Akhirnya satu persatu orang-orang dari
tim itu keluar dan hanya tinggal kaptennya seorang diri yaitu Jace.
“Terserah kalian!!” teriak Jace penuh
amarah.
Setelah sore Jace pun berlatih seorang
diri di rumahnya yang besar dan dikelilingi oleh hutan yang cukup lebat, dengan
penuh emosi dia menendang bola sekuat kuatnya sampai gawang besinya bengkok dan
bolanya melanting ke dalam hutan.
“Sial!!!” katanya kesal.
Jace pun pergi mencari bola, ternyata di
luar perkiraanya, hutan yang dimilikinya ternyata terdapat gua, tepat di
samping gua itu ada bola yang di tendang oleh Jace, dengan penuh rasa penasaran
Jace pun memasuki gua itu dengan ranting dan bola yang siap di tendang jika ada
binatang buas di dalamnya, di dalam gua Jace menemukan batu yang berwarna biru
keungu-uguan batu itu berada tepat di bawah celah dari batu-batu gua Jace
melihat batu itu jace pun mengambil batu itu dan bergegas pergi dari gua itu
karena hari mulai malam dan mulai turun hujan.
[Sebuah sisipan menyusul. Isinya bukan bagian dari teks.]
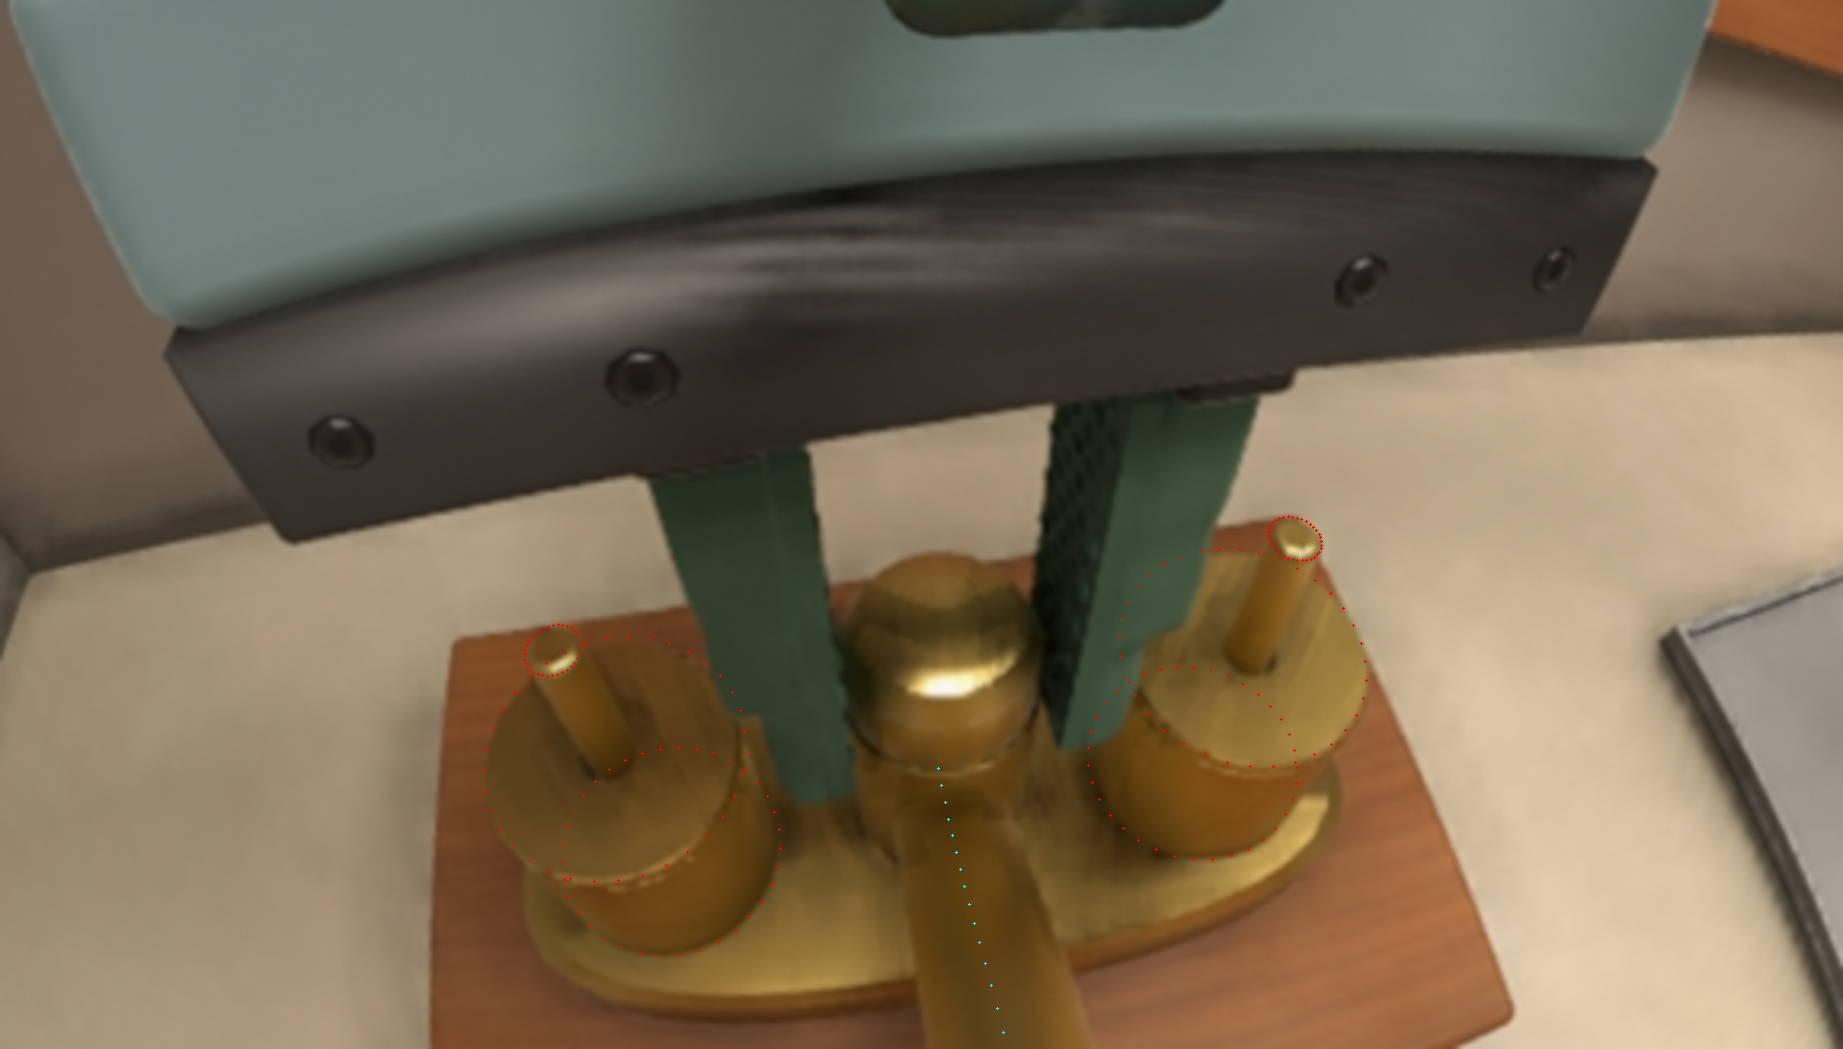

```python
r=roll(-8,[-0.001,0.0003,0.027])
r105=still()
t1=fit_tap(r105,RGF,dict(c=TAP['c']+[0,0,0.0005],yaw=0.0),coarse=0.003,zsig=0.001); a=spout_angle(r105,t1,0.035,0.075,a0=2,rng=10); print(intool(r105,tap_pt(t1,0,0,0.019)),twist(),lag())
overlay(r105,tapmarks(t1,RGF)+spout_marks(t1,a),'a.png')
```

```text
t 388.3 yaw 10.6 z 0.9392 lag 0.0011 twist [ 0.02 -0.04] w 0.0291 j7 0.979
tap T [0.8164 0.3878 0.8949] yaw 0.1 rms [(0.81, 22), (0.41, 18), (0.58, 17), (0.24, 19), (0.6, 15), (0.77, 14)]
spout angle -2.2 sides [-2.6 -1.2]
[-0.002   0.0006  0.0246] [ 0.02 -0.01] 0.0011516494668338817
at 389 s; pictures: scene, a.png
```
Jace terpaksa berlari agar tidak basah,
ternyata hujan telah membasahi sepatu dan pakaiannnya, di depan pintu rumahnya
seluruh tubuh Jace telah basah terkena air hujan, termasuk batu yang baru di
ambil olehnya, dia akhirnya masuk ke dalam rumahnya dalam keadaan basah, dan
dia langsung melempar batunya ke atas meja.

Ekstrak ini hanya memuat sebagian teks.